In reviewing the Board’s findings of fact and its application of the law to the facts, we adhere to the substantial evidence rule. Adair Standish Corp. v. N.L.R.B., 912 F.2d 854, 859 (6th Cir.1990). Evidence is *434 substantial if it is “ ‘adequate, in a reasonable mind, to uphold the decision.’ ” Id. (quoting N.L.R.B. v. Ohio Masonic Home, 892 F.2d 449, 451 (6th Cir.1989)).

Section 8(b)(4) of the Act, known as the secondary boycott section, makes it unlawful for a labor organization to picket or otherwise pressure an employer with whom it has no dispute. Newspaper & Mail Deliverers Union of New York (Gannet Co.), 271 N.L.R.B. 60, 67 (1984) (Newspaper & Mail Deliverers). See also N.L.R.B. v. Denver Building Trades Council, 341 U.S. 675, 692 (1951). The purpose of this statutory provision is to preserve the rights of employees to strike against their employers with whom they have a legitimate dispute, while protecting other neutral or secondary employers from becoming enmeshed in the dispute because they happen to conduct business with the employer being struck. Newspaper & Mail Deliverers, supra, 271 N.L.R.B. at 67. As a result, “the provision makes it unlawful to resort to a secondary boycott to injure the business of a third person who is ‘wholly unconcerned’ or ‘not involved in any way’ in the dispute between an employer and his employees.” Teamsters Local 50 (E.J. Dougherty Oil), 269 N.L.R.B. 170, 174 (1984) (quoting Teamsters Local 560 (Curtis Matheson), 248 N.L.R.B. 1212, 1213 (1980)).

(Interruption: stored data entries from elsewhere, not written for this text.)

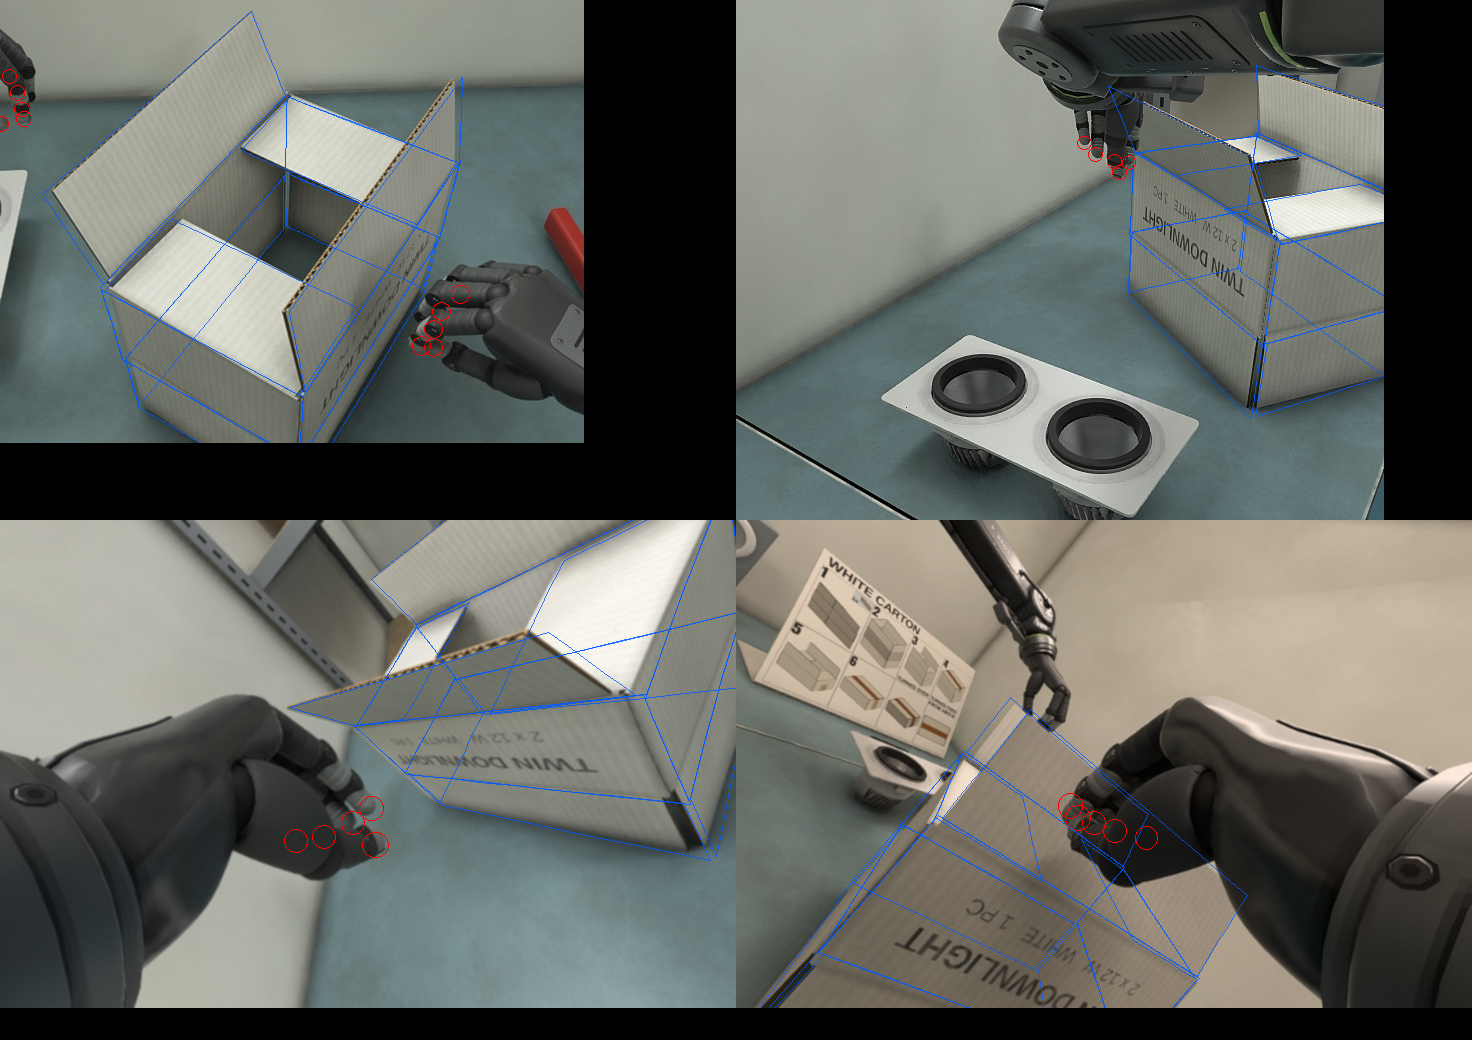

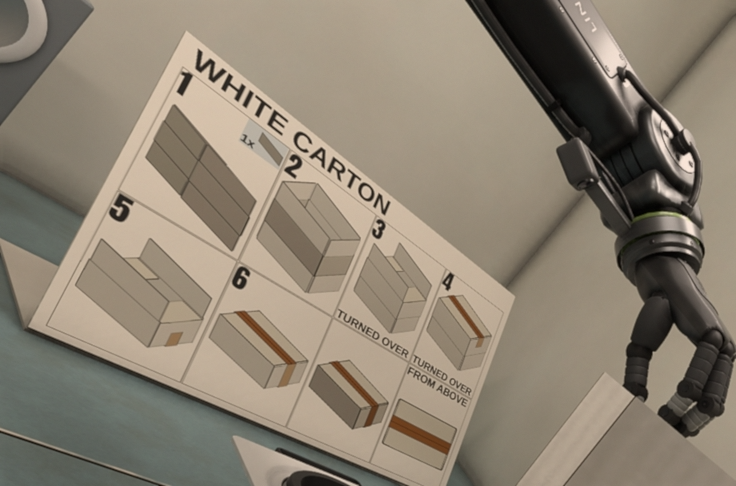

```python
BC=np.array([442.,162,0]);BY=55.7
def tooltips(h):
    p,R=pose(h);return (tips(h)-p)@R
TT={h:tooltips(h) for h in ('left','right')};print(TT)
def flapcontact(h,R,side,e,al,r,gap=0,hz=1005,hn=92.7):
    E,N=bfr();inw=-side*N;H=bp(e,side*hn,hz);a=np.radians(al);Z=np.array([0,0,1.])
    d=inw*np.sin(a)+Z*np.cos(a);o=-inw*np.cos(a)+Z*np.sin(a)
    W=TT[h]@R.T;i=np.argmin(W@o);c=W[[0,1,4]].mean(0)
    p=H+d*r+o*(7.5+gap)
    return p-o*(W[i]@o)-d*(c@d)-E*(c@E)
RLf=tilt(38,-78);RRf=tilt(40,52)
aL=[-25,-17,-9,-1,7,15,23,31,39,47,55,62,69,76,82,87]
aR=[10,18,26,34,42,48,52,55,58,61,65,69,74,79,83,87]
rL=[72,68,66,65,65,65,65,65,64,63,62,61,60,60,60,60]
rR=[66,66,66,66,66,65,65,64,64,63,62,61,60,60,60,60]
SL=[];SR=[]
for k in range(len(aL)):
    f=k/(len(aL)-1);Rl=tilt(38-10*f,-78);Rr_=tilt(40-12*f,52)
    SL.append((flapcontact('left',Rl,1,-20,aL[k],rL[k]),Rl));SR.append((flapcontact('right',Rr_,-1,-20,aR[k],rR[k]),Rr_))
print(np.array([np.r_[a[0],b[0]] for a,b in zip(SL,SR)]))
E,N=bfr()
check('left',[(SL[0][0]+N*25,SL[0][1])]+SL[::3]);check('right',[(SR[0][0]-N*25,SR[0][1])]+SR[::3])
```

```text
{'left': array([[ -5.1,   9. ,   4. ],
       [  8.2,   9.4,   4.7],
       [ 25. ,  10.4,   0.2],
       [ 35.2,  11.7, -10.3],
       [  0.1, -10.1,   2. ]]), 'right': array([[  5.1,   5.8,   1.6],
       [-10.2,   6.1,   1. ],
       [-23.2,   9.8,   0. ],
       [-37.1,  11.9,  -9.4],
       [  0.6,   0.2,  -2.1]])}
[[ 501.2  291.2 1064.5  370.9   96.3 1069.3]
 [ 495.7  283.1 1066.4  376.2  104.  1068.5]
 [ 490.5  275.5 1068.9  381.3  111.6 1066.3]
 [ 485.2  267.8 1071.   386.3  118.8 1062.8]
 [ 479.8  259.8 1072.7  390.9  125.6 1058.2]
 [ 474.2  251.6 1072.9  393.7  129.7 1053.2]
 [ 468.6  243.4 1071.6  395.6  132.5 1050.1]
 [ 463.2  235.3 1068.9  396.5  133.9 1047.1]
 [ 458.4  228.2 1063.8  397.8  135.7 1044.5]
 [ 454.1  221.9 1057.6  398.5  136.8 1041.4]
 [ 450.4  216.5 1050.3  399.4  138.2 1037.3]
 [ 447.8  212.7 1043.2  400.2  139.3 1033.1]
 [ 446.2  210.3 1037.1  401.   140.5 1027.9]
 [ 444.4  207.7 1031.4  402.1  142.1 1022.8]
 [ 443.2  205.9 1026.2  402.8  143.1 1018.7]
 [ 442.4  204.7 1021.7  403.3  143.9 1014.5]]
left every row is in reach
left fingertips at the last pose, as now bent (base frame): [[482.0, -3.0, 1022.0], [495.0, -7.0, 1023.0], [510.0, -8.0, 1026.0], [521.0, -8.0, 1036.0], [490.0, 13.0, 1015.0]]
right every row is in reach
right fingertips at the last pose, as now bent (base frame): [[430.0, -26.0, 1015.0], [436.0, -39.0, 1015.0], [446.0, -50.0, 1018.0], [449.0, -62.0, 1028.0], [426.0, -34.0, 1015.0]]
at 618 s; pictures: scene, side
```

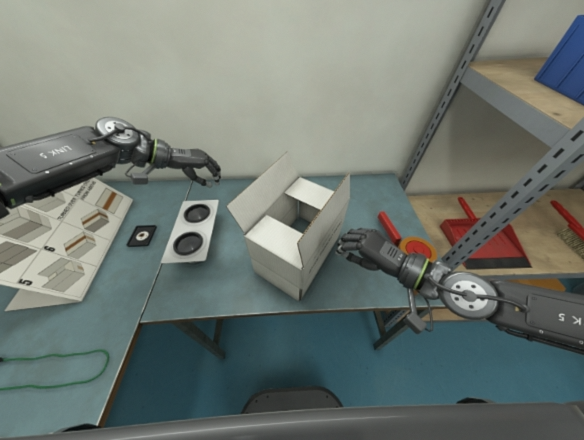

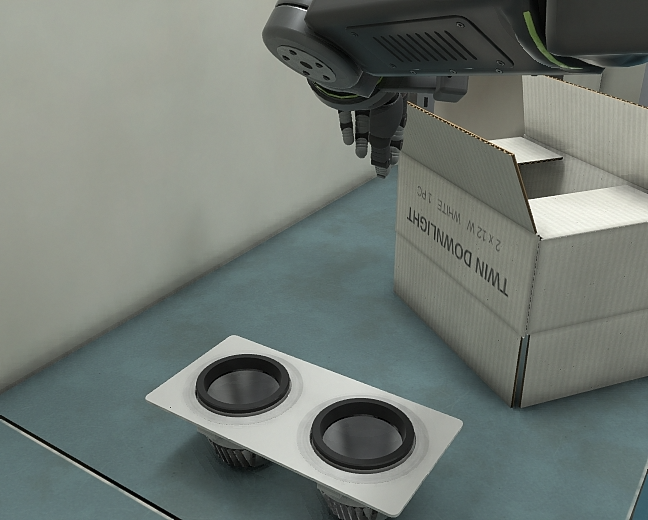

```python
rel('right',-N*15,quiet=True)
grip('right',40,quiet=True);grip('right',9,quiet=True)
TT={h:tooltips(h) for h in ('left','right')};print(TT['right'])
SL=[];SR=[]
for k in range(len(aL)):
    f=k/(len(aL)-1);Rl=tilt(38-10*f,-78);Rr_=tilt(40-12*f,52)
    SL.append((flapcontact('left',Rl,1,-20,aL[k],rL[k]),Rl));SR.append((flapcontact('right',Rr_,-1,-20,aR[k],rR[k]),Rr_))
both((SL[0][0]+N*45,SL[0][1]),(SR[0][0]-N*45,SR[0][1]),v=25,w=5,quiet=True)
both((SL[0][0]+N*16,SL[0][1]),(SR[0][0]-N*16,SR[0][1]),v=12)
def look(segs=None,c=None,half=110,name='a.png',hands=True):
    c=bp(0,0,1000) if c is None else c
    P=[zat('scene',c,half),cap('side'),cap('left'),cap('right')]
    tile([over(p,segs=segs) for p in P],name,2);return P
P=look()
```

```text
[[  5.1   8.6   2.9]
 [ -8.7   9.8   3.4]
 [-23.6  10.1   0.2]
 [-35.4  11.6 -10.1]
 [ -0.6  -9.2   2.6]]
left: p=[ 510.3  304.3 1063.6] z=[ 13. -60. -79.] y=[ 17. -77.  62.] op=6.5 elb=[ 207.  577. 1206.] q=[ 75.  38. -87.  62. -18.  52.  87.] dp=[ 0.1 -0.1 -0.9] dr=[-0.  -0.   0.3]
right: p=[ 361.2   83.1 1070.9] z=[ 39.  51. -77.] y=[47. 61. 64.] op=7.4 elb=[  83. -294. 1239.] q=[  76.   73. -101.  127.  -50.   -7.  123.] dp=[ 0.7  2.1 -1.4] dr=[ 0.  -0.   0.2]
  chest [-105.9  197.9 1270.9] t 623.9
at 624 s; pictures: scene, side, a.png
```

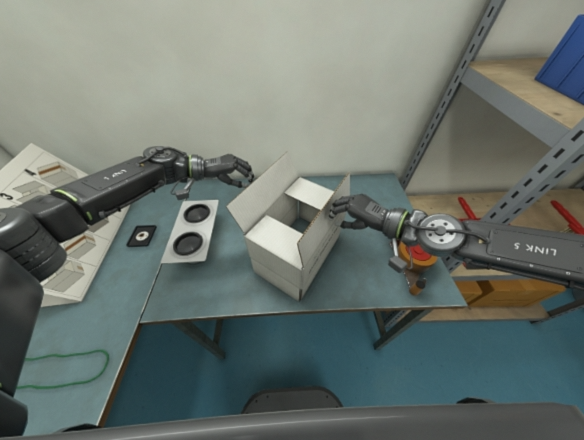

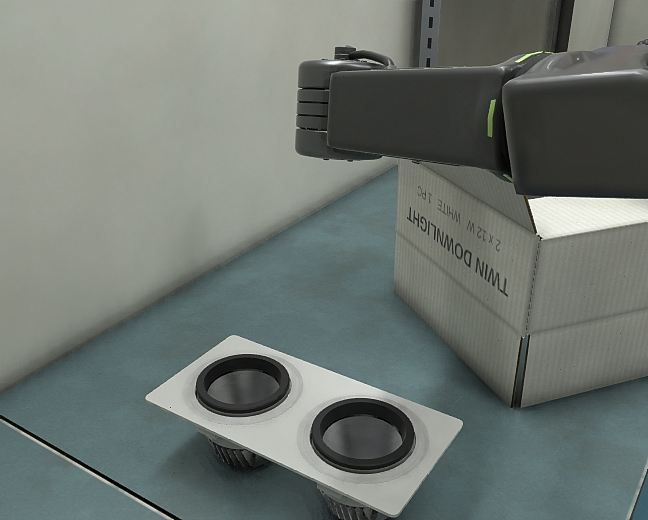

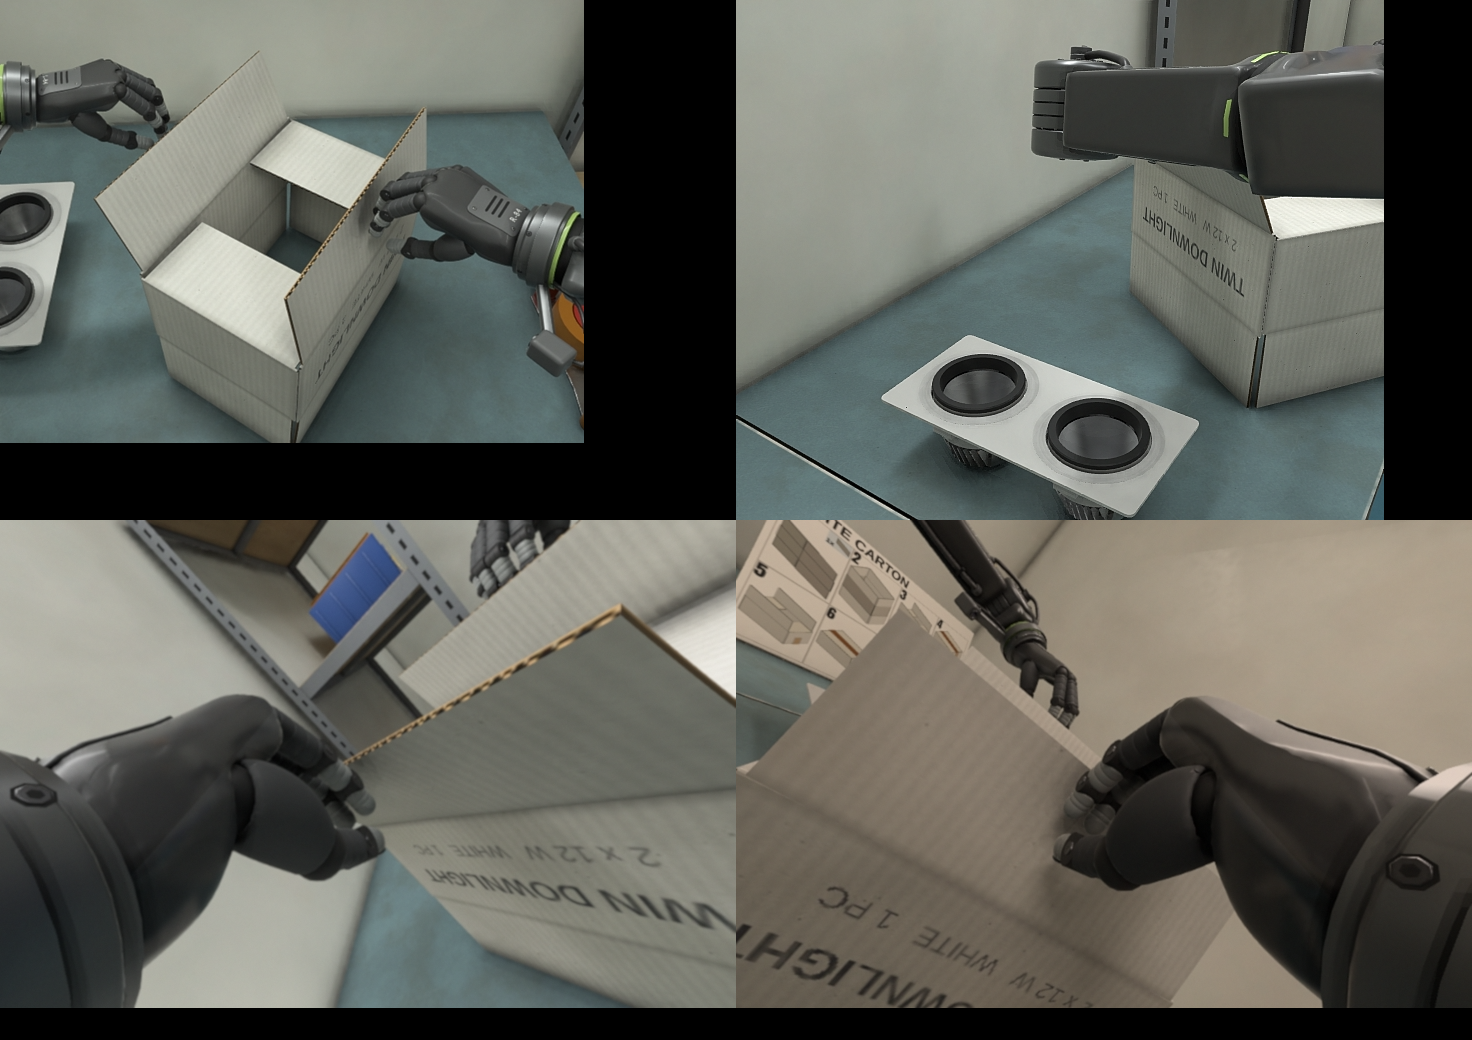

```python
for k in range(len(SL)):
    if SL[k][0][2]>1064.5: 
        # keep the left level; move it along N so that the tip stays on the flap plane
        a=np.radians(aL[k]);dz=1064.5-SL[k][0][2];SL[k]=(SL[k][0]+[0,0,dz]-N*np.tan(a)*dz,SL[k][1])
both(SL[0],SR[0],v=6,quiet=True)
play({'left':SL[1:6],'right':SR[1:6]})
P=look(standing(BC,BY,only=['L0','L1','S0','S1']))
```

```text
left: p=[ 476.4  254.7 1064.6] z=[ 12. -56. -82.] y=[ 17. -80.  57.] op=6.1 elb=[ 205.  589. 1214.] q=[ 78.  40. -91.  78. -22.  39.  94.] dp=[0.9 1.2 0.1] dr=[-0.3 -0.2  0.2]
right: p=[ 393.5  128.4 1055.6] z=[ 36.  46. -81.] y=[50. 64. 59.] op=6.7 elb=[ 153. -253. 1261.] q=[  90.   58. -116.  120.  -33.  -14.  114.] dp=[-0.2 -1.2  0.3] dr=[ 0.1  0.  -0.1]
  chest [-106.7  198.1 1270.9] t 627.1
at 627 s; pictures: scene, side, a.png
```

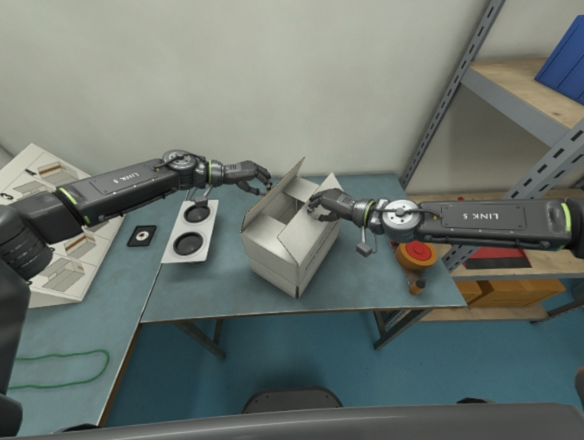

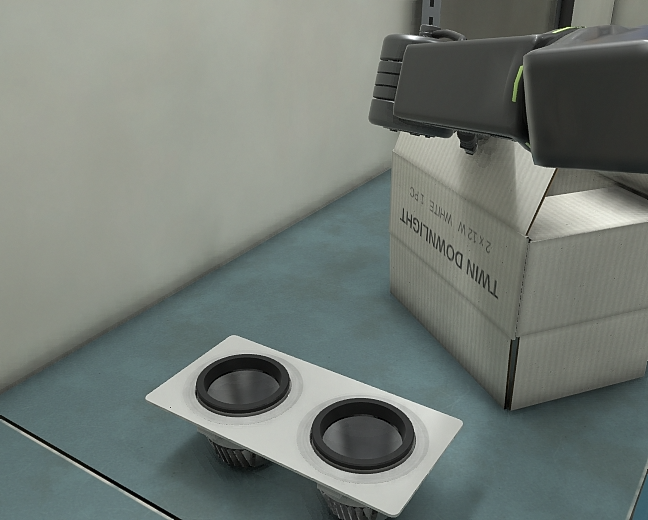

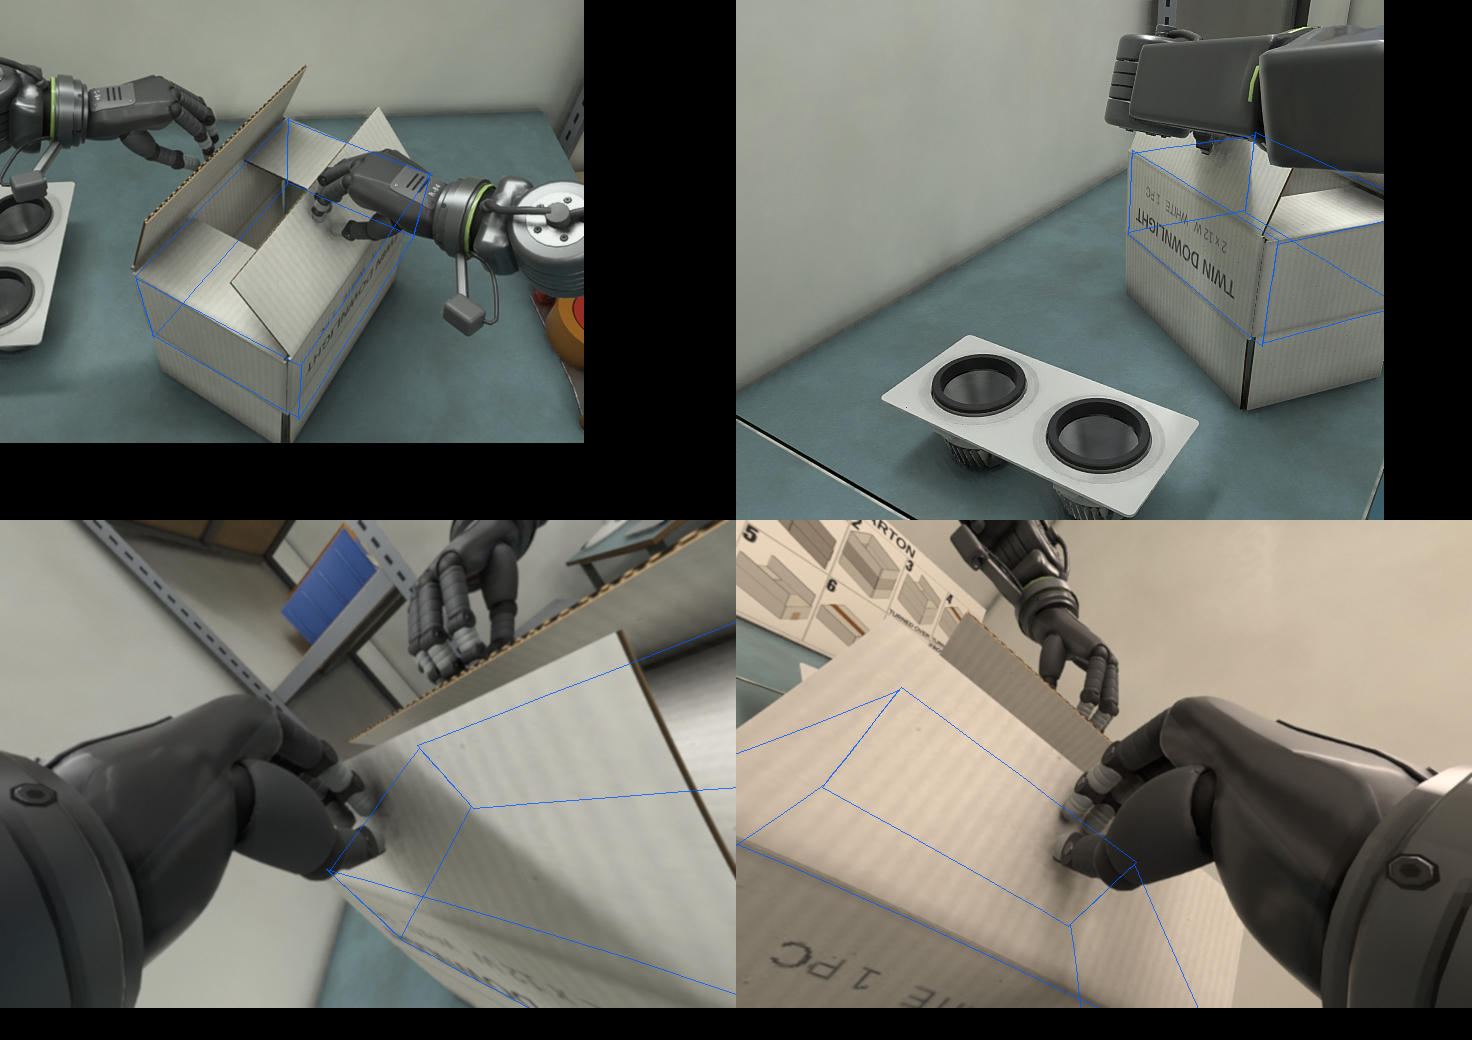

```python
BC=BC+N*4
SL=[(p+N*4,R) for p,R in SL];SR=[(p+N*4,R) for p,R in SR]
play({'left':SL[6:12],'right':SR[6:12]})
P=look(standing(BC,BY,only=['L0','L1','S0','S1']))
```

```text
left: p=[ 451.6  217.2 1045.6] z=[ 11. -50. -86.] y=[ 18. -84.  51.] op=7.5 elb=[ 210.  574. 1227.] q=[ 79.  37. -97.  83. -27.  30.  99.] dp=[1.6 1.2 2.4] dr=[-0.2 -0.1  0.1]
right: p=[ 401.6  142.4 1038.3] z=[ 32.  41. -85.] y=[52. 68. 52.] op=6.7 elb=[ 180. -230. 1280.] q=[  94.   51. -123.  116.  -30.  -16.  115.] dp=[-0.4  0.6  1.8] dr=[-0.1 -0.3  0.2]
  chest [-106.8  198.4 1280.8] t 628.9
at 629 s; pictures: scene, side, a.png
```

The Board, however, has held consistently that an otherwise neutral employer may lose this protection if that employer becomes somehow “allied” with the primary employer. Under this “ally doctrine”, a neutral employer may be stripped of its neutral status (1) if it performs “struck work” for the employer, i.e. work that it otherwise would not perform absent a strike, or (2) if the two employers become so closely entwined as to function essentially as a single entity. Newspaper & Mail Deliverers, supra, 271 N.L.R.B. at 67. In both instances, the union bears the burden of establishing that the two employers are allies under the Act. Id.

The Board and the courts have enunciated four criteria to determine whether two employers should be treated as a single entity: (1) common ownership; (2) common management; (3) centralized control of labor relations; and (4) interrelationship of operations. Id.; see also Teamsters Local 50 (E.J. Dougherty Oil), supra, 269 N.L.R.B. at 174; Carpenters District Council (Baxter Construction), 201 N.L.R.B. 23, 25-26 (1973). While not all factors need be present and no single factor bears overwhelming importance in the analysis, the Board has established a hierarchy among these factors:

“Of ‘paramount significance is the nature of day-to-day operations and of labor policies in the entities in question.’ Moreover, it is active rather than potential control which is significant. Indeed, even in the absence of common ownership, the Board will find separate but related employers not to be neutrals if they jointly control the labor relations of a group of employees.”